Gontijo acrescenta que a profissão de professor “é essencialmente prática e não acontece de forma espontânea, por osmose, quando ele pisar pela primeira vez numa sala de aula”.
“Precisamos dar condições para que ele saiba o que ensinar e como ensinar. Quais as melhores estratégias? Como vão aprender? No Brasil, os cursos são muito voltados para história da educação ou sociologia da educação – ou seja, distantes da prática.”
Por outro lado, acadêmicos têm receio de que, ao reduzir a carga horária teórica, os cursos de licenciatura tornem-se muito técnicos e deixem de lado conhecimentos que sustentam o exercício da profissão.
➡️As Diretrizes Curriculares Nacionais (DCN) de pedagogia, que estipulam como devem funcionar os cursos, foram atualizadas em 2019 pelo Conselho Nacional de Educação (CNE). As disciplinas teóricas cederiam parte de seu espaço no currículo para as práticas.
➡️No entanto, a implementação das mudanças já foi adiada duas vezes: para 2022, por causa da pandemia, e depois para 2023. Segundo fontes ouvidas pelo g1, como há resistência por parte dos educadores, é possível que o documento seja revogado neste ano e substituído por uma nova versão. Questionado pela reportagem, o MEC não havia se pronunciado até a última atualização deste texto.
➡️O Todos Pela Educação defende as DCNs de 2019. Amélia, da Fundação Carlos Chagas, no entanto, diz que “não adianta dar aula sem desenvolver os fundamentos da educação”. “É uma tentativa de transformar a profissão em algo só pragmático, em vez de pragmático e político.”
Quais são os problemas do Enade e das avaliações dos cursos?
Outro problema em relação aos cursos de licenciatura é a maneira como é feita a avaliação do MEC.
Em geral, ela se dá a partir do Conceito Preliminar de Curso (CPC), índice considerado frágil por especialistas e que leva em conta, a cada três anos:
o desempenho dos alunos no Enade, prova feita pelos ingressantes e concluintes de cursos superiores;
a qualificação do corpo docente;
os recursos didático-pedagógicos (como laboratórios).
A nota vai de 1 a 5. Se um curso tirar 1 ou 2 (desempenhos insatisfatórios), deverá receber uma visita presencial de representantes do MEC, para que uma nova avaliação seja feita, de forma definitiva (que leva ao Conceito de Curso – CC). Quando, mesmo depois desta segunda chance, a nota continua baixa, o curso é fechado.

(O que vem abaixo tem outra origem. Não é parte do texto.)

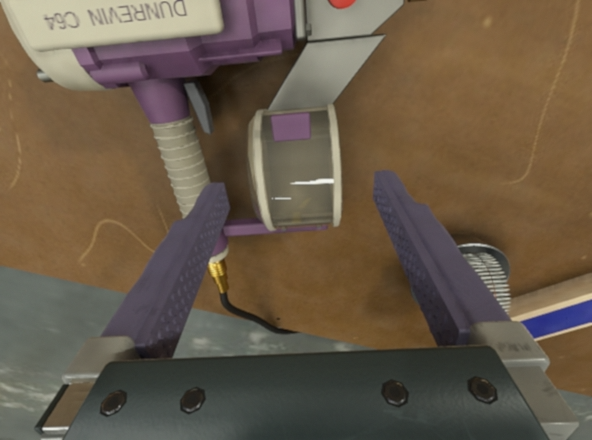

“A maioria dos cursos tem nota 3. Essa regulação não consegue captar aqueles que têm problemas, por causa de falhas na natureza da avaliação e de dificuldades de como agir diante de graduações ‘ruins’”, diz Gontijo.

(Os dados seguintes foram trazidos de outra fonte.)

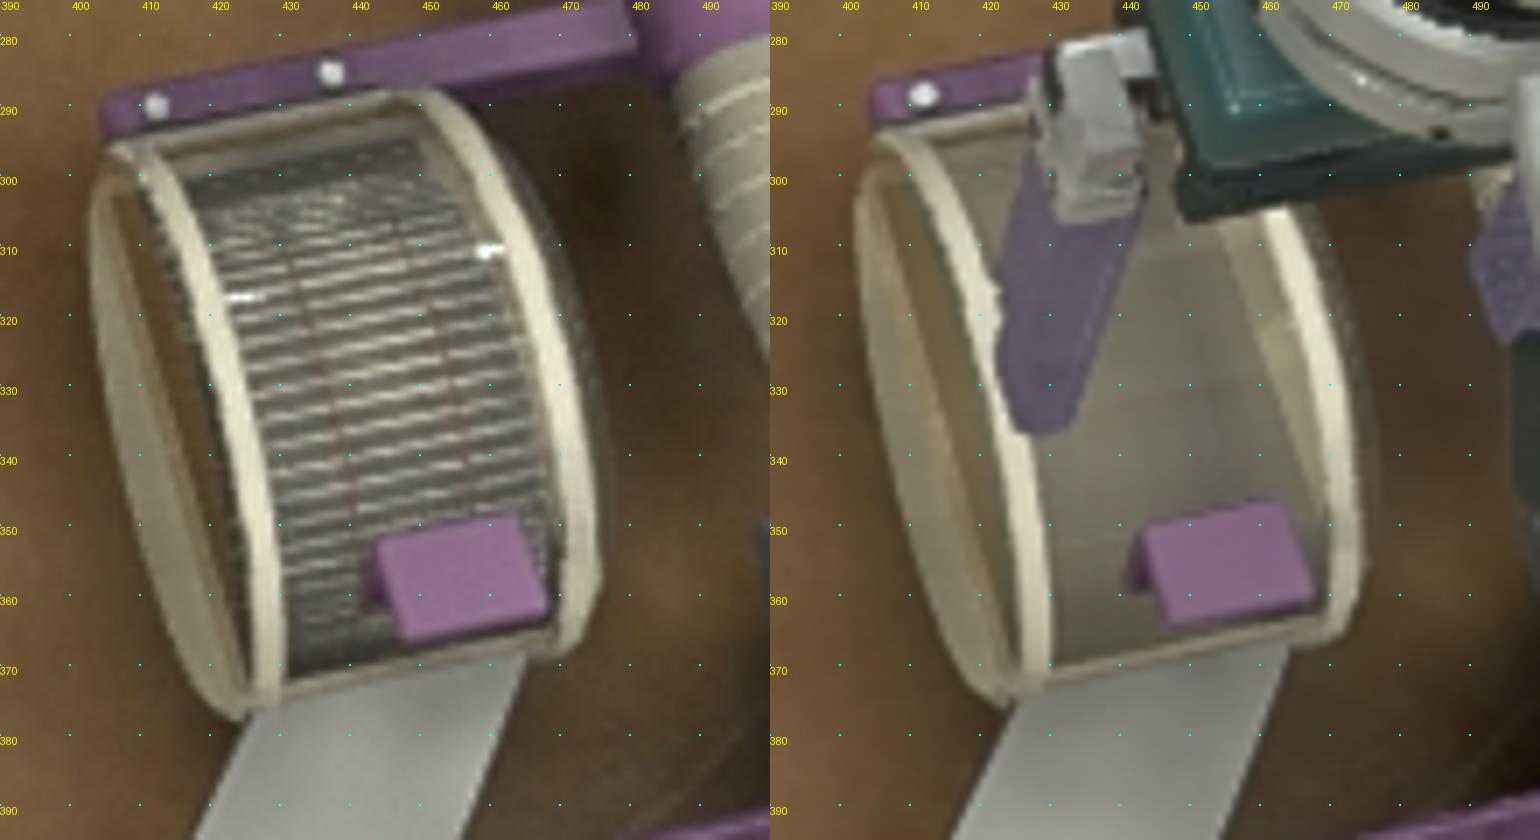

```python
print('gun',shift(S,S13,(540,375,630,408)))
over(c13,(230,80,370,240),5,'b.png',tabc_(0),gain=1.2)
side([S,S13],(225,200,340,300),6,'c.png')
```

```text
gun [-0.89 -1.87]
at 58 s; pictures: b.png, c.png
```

Para o especialista, o Enade:
não consegue mensurar as competências dos professores. “São questões de múltipla escolha que não dão conta de avaliar dimensões ligadas à prática”, diz.
E tem um peso baixo nos índices de avaliação dos cursos, como no CPC. “Se meus alunos forem mal no exame, consigo compensar contratando mais professores doutores ou comprando mais livros. Escapo, assim, das sanções do MEC”, afirma.
Os mecanismos de avaliação atuais precisam ser “atualizados e adaptados aos novos tempos” de EAD, diz Jeffrey, da Unicamp.
“Devem considerar os materiais didáticos usados no curso, a qualidade da plataforma e a formação dos professores. São aulas gravadas que estão sendo multiplicadas? Essas variáveis precisam ser levadas em conta.”
📓MEC promete mudanças no Enade
O MEC afirmou que “o estabelecimento de um prazo para a extinção de um curso é de difícil estimativa, tendo em vista as diferentes etapas envolvidas neste processo”, mas que há o período de “um ano para demonstrar que superou as fragilidades apontadas na avaliação”.
A pasta reforçou também que “trabalha em uma proposta de aperfeiçoamento do Enade a ser aplicada, justamente, às licenciaturas. O objetivo é dar mais ênfase na avaliação dos conhecimentos profissionais do professor”.
Uma das mudanças ocorrerá a partir do Enade 2024, com a criação de uma comissão exclusiva para a elaboração das provas que avaliarão a formação docente, diz a pasta.
“Melhorar a regulação é melhorar a qualidade do serviço que será prestado para a população. O impacto é grande”, comenta Gontijo.